On Thursday, 8 June 2017 at 13:02:38 UTC, ag0aep6g wrote:
Catching the resulting error is @safe when you throw the int*
away. So if f is `pure` and you make sure that the arguments
don't survive the `try` block, you're good, because f
supposedly cannot have reached anything else. This is your
proposal, right?
Right.
I don't think that's sound. At least, it clashes with another
relatively recent development:
https://dlang.org/phobos/core_memory.html#.pureMalloc
That's a wrapper around C's malloc. C's malloc might set the
global errno, so it's impure. pureMalloc achieves purity by
resetting errno to the value it had before the call.
So a `pure` function may mess with global state, as long as it
cleans it up. But when it's interrupted (e.g. by an
out-of-bounds error), it may leave globals in an invalid state.
So you can't assume that a `pure` function upholds its purity
when it throws an error.
That's true. A "pure after cleanup" function is incompatible with
catching Errors (unless we introduce a "scope(error)" keyword
that also runs on errors, but that comes with other problems).
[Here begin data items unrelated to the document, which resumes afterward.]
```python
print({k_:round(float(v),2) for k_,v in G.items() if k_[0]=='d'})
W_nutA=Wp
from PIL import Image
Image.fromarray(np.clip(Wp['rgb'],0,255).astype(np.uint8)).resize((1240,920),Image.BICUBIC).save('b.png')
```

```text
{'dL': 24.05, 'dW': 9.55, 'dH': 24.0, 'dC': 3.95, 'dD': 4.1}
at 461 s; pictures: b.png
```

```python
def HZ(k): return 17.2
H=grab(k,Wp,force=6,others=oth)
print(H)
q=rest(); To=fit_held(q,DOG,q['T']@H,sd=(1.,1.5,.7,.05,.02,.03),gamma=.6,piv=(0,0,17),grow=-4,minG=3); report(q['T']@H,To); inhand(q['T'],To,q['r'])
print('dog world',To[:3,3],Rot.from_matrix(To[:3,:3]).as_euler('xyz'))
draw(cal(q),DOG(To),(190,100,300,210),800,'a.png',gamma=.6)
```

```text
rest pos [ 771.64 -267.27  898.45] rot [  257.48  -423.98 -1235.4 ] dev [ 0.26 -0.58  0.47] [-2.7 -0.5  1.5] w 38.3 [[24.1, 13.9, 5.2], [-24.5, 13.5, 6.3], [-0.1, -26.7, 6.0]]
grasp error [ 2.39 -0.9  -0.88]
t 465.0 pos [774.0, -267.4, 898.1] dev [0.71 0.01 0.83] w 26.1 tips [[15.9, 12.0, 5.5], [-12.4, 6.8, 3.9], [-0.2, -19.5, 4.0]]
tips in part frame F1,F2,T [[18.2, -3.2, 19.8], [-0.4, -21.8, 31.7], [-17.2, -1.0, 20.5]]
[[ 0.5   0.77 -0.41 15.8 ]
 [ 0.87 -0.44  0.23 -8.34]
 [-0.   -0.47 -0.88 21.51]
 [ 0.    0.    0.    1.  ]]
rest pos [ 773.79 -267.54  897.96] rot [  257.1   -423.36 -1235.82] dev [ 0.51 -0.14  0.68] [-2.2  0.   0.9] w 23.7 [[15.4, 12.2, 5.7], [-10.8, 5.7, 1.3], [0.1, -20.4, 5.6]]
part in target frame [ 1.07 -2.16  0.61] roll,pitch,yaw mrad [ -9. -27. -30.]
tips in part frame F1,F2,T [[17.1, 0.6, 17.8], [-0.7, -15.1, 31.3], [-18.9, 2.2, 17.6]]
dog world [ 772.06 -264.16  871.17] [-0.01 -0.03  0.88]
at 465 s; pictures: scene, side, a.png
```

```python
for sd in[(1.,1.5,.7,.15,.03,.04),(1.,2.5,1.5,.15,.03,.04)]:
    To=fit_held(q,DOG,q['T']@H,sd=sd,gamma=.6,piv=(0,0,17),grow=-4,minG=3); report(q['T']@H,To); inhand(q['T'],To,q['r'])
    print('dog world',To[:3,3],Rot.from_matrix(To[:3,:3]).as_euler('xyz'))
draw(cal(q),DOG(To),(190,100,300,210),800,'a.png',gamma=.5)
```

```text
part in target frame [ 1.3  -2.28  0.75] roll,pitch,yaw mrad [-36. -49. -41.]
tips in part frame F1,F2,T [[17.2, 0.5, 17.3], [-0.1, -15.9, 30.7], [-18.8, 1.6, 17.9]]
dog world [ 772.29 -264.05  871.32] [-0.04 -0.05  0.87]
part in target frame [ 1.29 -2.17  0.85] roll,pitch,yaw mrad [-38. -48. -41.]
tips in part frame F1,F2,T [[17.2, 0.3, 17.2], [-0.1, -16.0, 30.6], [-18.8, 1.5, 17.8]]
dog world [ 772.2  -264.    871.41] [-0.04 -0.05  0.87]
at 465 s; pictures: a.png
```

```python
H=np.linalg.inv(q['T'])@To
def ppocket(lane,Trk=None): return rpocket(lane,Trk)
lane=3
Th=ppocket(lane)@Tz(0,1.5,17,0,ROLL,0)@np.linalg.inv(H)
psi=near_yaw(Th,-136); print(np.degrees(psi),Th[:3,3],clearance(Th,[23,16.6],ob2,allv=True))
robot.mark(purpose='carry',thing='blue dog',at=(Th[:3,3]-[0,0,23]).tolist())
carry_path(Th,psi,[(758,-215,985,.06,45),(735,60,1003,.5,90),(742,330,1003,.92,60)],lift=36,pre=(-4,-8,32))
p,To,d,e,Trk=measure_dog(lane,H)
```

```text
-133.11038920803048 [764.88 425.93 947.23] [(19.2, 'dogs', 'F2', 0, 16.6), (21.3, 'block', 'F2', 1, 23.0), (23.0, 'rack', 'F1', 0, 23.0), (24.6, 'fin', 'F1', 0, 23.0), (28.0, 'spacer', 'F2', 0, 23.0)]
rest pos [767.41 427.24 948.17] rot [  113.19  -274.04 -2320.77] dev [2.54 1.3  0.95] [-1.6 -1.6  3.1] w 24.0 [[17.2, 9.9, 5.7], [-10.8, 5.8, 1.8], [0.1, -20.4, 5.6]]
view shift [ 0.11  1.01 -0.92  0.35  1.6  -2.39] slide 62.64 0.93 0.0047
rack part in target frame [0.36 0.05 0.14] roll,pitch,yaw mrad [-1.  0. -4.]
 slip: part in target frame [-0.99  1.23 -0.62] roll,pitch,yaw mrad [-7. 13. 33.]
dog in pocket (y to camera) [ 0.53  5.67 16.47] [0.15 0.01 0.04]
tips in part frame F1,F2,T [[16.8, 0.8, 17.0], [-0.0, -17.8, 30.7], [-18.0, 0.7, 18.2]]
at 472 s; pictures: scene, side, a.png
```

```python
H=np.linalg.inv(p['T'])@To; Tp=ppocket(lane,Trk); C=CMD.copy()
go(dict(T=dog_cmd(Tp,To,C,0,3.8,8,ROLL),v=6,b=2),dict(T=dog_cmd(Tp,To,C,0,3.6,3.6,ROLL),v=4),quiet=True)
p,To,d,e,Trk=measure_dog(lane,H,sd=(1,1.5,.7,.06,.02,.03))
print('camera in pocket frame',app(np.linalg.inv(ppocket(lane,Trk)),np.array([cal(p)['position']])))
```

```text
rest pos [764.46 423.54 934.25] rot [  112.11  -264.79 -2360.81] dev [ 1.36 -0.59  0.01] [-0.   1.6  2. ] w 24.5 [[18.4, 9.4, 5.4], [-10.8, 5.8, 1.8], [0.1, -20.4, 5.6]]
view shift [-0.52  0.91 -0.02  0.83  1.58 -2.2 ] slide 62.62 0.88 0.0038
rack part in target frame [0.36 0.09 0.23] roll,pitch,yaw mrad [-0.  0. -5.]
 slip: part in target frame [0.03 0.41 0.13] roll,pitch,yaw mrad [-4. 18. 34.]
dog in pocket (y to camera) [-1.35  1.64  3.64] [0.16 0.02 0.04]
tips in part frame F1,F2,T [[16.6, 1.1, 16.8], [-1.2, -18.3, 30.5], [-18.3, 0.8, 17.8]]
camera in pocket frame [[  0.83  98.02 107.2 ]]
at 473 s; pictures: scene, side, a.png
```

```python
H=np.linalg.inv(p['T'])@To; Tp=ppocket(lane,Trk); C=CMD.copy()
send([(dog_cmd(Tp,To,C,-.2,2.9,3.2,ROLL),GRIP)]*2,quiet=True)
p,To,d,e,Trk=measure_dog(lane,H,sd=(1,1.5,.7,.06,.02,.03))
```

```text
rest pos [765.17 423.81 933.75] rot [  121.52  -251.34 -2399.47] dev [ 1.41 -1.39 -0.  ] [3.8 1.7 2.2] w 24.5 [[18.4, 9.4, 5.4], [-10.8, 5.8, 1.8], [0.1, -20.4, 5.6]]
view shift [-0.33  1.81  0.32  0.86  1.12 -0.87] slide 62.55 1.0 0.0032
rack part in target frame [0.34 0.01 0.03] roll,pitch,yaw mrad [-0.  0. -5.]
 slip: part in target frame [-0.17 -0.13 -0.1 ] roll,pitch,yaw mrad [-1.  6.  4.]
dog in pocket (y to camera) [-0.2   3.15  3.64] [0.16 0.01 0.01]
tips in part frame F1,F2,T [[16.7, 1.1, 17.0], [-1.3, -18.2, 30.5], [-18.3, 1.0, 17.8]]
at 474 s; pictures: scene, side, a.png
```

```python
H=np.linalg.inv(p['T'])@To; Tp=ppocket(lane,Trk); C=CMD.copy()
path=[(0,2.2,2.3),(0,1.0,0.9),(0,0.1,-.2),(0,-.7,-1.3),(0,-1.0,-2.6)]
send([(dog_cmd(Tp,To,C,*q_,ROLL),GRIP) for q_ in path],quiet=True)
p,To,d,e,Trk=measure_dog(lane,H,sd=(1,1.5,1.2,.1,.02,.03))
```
Is pureMalloc supposed to be representative of pure functions, or
more of a special case? That's not a rhetorical question, I
genuinely don't know.
The spec says a pure function "does not read or write any global
or static mutable state", which seems incompatible with "save a
global, then write it back like it was". In fact, doing so seems
contrary to the assumption that you can run any two pure
functions on immutable / independent data at the same time and
you won't have race conditions.
Actually, now I'm wondering whether pureMalloc & co handle
potential race conditions at all, or just hope they don't happen.